Эта новая кокетка входит в «Ротонду». Выглядит она величественно: некая смесь греческой кариатиды и детской игрушки. Занимает столик в одиночестве (Непристойно!), закуривает сигарету (Неслыханно! Дама!), скрещивает ноги, приподнимает платье так, чтобы все могли увидеть, как ее бедра переходят в задницу, и под дразнящие выкрики заказывает абсент (Немецкий напиток!). Дядюшка Либион говорит: «Абсента нет, мы подаем только французские напитки», а за стойкой спрашивает художника Моиса Кислинга, кто эта новая вертихвостка. Тот прикладывает палец к губам и, повернувшись к дядюшке, говорит ему «по секрету», но очень громко: «А это еще одна мелкая потаскушка», так что его слышат даже прохожие на улице. Все смеются, но Кики знает, что художник на нее запал. Она остается допоздна, а Кислинг постепенно приближается к ней. Вначале он за стойкой. Потом уже за соседним столиком. И наконец, он просит у нее огонька и присаживается рядом. Они отправляются к нему домой. По дороге художник поет, а из окон в него швыряют пустыми консервными банками… Всю эту ночь он стонет над Кики, а для нее это нечто новое. Два года она не занималась любовью с живым мужчиной. Нет больше Жана, Жака и Жюля, ее призраков-любовников из ботинок. Сейчас рядом с ней живой художник. Нельзя сказать, что он великий любовник, но все-таки она испытывает с ним оргазм. Или симулирует его.

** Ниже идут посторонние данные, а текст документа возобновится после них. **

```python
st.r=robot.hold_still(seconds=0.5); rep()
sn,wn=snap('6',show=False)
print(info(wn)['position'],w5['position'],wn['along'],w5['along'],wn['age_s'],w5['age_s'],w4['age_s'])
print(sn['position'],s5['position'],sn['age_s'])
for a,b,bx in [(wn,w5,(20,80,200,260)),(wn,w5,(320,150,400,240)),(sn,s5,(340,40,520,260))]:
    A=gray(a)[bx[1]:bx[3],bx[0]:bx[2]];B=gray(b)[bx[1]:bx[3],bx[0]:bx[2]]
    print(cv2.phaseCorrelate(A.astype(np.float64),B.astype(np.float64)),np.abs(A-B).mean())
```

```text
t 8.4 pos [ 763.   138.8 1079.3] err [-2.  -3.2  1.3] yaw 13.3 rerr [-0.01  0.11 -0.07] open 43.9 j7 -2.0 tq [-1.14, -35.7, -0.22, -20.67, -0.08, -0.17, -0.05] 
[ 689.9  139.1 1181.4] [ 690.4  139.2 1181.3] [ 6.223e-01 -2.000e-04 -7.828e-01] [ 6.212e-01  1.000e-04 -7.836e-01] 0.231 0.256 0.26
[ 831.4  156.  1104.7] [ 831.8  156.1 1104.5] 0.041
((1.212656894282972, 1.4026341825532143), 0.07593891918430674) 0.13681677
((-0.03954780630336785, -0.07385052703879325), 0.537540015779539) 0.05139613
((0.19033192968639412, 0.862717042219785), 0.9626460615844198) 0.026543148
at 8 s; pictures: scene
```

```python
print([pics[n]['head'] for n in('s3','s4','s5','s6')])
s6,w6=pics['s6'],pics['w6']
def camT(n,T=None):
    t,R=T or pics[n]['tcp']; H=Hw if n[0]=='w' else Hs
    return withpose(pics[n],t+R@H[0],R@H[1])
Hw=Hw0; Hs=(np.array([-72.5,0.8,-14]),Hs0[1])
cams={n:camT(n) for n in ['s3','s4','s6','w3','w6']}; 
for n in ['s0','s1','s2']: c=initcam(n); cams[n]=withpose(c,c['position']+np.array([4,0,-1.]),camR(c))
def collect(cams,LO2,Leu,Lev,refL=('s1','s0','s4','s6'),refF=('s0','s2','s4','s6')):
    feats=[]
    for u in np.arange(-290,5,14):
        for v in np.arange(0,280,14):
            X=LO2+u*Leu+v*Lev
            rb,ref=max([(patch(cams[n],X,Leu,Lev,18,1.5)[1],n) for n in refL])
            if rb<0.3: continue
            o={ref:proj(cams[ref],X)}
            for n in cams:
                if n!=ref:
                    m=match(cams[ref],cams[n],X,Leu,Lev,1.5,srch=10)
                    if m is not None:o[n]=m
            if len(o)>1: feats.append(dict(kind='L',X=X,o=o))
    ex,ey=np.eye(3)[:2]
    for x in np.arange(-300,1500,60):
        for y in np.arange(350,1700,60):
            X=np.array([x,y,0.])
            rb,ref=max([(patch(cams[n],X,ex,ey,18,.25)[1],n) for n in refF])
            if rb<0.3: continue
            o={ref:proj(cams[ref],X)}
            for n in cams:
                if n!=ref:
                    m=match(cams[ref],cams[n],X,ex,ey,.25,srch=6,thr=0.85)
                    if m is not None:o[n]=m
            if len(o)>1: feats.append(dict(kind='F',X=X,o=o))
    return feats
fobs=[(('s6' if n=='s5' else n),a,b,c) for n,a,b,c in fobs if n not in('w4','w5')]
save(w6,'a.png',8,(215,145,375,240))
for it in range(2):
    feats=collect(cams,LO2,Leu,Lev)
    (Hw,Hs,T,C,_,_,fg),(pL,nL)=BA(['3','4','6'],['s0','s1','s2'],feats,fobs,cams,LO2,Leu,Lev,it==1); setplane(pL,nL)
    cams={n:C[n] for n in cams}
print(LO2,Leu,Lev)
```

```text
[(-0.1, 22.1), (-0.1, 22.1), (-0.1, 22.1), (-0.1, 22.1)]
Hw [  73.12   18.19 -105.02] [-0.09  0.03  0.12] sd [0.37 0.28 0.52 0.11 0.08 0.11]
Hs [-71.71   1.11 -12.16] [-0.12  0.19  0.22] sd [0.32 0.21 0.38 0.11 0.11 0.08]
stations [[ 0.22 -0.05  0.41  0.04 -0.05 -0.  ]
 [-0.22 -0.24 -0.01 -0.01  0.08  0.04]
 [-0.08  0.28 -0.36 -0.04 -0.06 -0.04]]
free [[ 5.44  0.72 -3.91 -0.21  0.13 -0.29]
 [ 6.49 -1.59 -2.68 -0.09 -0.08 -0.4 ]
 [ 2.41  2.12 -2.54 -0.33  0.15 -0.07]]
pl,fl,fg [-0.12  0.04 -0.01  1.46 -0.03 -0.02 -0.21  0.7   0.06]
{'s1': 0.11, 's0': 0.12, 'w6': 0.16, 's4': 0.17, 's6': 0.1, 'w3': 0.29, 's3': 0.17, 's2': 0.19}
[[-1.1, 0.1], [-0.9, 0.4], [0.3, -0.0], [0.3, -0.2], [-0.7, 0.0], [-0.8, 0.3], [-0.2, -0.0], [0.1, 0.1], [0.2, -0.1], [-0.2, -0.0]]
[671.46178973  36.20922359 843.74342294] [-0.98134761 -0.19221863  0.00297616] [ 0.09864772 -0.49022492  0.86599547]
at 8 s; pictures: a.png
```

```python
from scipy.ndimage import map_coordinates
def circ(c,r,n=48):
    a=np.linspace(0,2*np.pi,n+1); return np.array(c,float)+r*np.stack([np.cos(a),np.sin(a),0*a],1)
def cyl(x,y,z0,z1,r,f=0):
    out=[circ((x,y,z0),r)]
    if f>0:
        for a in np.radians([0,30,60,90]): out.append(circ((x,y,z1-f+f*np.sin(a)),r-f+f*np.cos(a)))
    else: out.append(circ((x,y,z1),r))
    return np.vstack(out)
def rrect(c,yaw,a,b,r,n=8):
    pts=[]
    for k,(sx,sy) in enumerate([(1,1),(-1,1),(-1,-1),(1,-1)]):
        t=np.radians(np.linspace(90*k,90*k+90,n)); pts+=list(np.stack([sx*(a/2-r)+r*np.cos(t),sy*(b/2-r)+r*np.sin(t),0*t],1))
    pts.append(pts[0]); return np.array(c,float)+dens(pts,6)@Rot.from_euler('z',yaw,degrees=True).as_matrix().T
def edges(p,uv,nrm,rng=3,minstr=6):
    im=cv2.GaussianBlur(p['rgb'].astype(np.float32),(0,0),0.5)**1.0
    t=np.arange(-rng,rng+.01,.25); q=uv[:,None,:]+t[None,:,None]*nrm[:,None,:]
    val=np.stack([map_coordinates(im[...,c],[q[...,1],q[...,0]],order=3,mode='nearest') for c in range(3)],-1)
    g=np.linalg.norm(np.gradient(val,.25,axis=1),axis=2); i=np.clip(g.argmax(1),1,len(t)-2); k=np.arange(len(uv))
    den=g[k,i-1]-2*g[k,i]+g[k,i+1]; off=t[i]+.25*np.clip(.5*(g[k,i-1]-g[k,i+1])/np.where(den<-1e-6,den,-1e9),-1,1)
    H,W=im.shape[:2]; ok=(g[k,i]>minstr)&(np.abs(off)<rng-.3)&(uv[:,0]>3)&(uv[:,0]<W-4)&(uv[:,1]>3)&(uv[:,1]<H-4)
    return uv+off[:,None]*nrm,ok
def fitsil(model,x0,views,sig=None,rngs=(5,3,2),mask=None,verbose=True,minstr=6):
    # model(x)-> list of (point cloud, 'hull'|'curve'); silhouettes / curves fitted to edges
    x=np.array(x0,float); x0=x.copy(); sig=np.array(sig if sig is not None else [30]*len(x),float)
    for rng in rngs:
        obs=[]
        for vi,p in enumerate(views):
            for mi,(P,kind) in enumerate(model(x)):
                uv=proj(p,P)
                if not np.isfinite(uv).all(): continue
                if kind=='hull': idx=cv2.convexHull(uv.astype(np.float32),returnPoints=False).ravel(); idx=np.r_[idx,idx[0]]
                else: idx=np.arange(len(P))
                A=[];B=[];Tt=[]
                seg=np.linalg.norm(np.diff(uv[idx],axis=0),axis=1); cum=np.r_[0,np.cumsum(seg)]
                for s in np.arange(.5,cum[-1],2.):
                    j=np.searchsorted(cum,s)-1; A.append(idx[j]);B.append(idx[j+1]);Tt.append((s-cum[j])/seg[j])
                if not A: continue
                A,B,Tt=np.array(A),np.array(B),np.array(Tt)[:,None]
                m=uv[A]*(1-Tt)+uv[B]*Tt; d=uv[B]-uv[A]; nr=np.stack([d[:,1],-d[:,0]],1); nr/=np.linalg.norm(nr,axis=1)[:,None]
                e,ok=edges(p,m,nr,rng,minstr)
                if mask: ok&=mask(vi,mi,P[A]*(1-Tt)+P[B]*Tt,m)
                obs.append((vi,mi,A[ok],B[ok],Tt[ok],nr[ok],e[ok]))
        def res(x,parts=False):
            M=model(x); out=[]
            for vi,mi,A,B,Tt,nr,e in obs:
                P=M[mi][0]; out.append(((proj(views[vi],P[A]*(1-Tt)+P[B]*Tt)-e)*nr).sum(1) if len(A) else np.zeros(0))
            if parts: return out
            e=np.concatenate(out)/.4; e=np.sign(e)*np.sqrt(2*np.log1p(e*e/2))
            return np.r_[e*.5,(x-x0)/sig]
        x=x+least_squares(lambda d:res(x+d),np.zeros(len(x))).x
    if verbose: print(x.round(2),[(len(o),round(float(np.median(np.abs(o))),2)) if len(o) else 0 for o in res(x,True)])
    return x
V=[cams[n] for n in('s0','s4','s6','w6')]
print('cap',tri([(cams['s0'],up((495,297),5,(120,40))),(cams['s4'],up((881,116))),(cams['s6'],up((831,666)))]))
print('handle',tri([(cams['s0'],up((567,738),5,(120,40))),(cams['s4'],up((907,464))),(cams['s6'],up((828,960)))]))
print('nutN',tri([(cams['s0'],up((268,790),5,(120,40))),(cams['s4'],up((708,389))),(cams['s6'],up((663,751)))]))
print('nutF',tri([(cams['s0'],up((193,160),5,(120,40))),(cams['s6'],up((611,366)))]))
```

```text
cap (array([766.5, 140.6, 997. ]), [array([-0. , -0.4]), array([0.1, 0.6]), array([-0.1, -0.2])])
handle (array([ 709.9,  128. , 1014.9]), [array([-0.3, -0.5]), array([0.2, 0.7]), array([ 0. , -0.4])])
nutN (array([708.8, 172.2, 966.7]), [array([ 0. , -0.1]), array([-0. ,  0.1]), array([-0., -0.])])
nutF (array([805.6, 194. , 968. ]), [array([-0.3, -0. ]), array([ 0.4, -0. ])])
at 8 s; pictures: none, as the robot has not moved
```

Со следующего дня они неразлучны. Кики становится натурщицей Кислинга. Занимается с ним любовью, но он ей не платит. Свой план она осуществляет, когда знакомится с очередным поклонником. Им становится самый известный в Париже японец, художник Фуджита. Судьба свела их во время облавы у дядюшки Либиона. Полицейские высадили десант на велосипедах в поисках большевиков, которые выпивают в кафе. Дядюшка Либион открещивается. Он не знает никаких большевиков или меньшевиков, для него они все негодяи. Последними из кафе выходят Кики и Фуджита. На нем белое шелковое кимоно, и это настолько смущает полицейских, что его не сажают в полицейский фургон. Тип в «платьице» утверждает, что Кики его дама, так что и ее тоже не арестовывают. Она стоит на парижском тротуаре: ее волосы и бедра немного промокли под дождем. Платье прилипло к груди. Она выглядит очаровательно. Фуджита, как истинный житель Востока, не отводит от нее глаз. Напрасно Кислинг в фургоне воет, как пес, которого увозят на живодерню: «Кики, ты моя! Кики!» Теперь она принадлежит Фуджите.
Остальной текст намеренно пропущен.